Calculating Half-life of 6He through Beta Minus Decay

[physicsstudent14]

Homework Statement

A student takes a sample of 32,000 6He atoms and measures 31000 daughter nuclei 4 seconds later. What is the half-life of 6He? What is the daughter nucleus if the 6He underwent beta minus decay?

Homework Equations

N = (No)(0.5)^{t/halflife}

The Attempt at a Solution

No = 32000 atoms = 32000 nuclei
N = 31000 nuclei
1 atom = 1 nuclei
t = 4 s
Find halflife

N/No = (0.5)^{t/halflife}


log(N/No)/log(0.5) = t/halflife

log(N/No)/log(0.5) = t/halflife

halflife = t/log(N/No)/log(0.5)

halflife = t(log(0.5))/log(N/No)

halflife = (4 s)(log 0.5)/log(31000/32000)

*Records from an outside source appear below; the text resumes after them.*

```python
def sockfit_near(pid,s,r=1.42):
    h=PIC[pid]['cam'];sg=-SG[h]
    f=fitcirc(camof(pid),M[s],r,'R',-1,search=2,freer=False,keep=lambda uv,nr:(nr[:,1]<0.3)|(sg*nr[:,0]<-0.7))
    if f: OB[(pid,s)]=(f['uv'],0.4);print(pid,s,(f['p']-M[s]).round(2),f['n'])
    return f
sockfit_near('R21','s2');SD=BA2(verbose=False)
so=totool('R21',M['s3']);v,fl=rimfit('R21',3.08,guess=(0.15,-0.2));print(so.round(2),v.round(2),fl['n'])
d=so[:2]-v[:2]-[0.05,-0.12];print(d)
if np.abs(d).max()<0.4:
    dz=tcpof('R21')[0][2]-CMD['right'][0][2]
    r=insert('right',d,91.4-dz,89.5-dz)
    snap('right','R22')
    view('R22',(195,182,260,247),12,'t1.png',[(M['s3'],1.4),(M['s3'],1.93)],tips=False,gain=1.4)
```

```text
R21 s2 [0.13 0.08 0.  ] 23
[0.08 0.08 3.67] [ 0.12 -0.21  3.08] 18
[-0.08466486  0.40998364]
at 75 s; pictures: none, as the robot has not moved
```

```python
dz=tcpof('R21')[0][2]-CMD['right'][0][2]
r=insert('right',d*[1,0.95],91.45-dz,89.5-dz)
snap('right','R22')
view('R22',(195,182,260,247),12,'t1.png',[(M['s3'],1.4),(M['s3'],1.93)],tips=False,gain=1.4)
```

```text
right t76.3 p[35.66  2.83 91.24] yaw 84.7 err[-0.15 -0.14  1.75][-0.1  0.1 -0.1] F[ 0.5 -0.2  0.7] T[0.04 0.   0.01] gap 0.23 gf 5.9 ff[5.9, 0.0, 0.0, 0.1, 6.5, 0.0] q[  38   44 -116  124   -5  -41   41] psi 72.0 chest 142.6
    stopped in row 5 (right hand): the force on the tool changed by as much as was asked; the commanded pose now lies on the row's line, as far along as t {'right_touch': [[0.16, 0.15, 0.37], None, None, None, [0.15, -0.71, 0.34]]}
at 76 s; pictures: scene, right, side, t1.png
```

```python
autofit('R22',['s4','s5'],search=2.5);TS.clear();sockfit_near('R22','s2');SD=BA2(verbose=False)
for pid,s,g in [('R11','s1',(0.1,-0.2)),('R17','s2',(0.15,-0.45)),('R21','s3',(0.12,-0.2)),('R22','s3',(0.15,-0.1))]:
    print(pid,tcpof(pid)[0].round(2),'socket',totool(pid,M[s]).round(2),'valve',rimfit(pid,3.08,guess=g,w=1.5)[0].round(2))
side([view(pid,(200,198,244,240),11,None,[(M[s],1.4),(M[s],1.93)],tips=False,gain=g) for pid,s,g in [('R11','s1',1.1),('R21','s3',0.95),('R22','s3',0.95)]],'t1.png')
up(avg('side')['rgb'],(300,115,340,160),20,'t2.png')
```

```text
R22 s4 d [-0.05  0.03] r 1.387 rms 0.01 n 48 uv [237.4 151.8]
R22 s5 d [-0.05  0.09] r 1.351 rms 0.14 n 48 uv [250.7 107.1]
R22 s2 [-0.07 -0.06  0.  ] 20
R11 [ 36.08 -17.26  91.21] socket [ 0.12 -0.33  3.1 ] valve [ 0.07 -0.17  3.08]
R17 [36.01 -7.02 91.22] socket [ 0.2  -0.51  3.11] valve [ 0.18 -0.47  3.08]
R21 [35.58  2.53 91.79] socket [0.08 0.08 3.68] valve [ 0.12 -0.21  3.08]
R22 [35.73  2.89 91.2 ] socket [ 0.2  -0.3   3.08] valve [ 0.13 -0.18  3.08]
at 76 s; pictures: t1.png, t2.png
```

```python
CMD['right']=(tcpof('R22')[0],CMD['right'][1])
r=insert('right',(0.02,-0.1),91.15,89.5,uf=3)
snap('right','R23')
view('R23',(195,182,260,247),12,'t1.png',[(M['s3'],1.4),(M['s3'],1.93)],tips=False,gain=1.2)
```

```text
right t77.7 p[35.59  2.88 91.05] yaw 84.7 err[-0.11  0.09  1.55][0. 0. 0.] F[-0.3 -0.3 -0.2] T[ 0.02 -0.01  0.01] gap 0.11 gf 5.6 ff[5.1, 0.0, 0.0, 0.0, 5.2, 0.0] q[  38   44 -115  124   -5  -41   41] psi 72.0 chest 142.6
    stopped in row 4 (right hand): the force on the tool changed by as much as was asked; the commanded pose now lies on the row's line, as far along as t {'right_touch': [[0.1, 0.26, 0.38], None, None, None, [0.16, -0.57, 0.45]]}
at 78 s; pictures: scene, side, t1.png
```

I get half-life = 87.3 seconds, but the real half-life of 6He is about 806.7 ms. Does my answer and problem solving method look ok? Also, I think the daughter nucleus is 6Li because in beta minus decay causes the atomic number of the atom to go up by one as the neutron becomes a proton and an emitted electron. Does this make sense? I'm sorry for asking silly, easy questions, but we have not covered this material in class, so I am relying on my book to answer these questions. Thank you so much for your help.

 

[hage567]

If you start with 32000 6He, and see 31000 daughter nuclei, what does that tell you about the change in the number of 6He nuclei? No is the # of 6He you started with, therefore N must be the # of 6He you have left after the 4 seconds. The number of 6He nuclei left is not 31000!

 

[physicsstudent14]

Oh...now I understand, I hope.

No = 32000 atoms = 32000 nuclei
N = 32000-31000 = 1000 nuclei
1 atom = 1 nuclei
t = 4 s
Find halflife

N/No = (0.5)^{t/halflife}


log(N/No)/log(0.5) = t/halflife

log(N/No)/log(0.5) = t/halflife

halflife = t/log(N/No)/log(0.5)

halflife = t(log(0.5))/log(N/No)

halflife = (4 s)(log 0.5)/log(1000/32000)

Now this gives me half-life = 0.8 seconds, which is closer to the accepted value of 806.7 ms. I hope this is right. Thanks!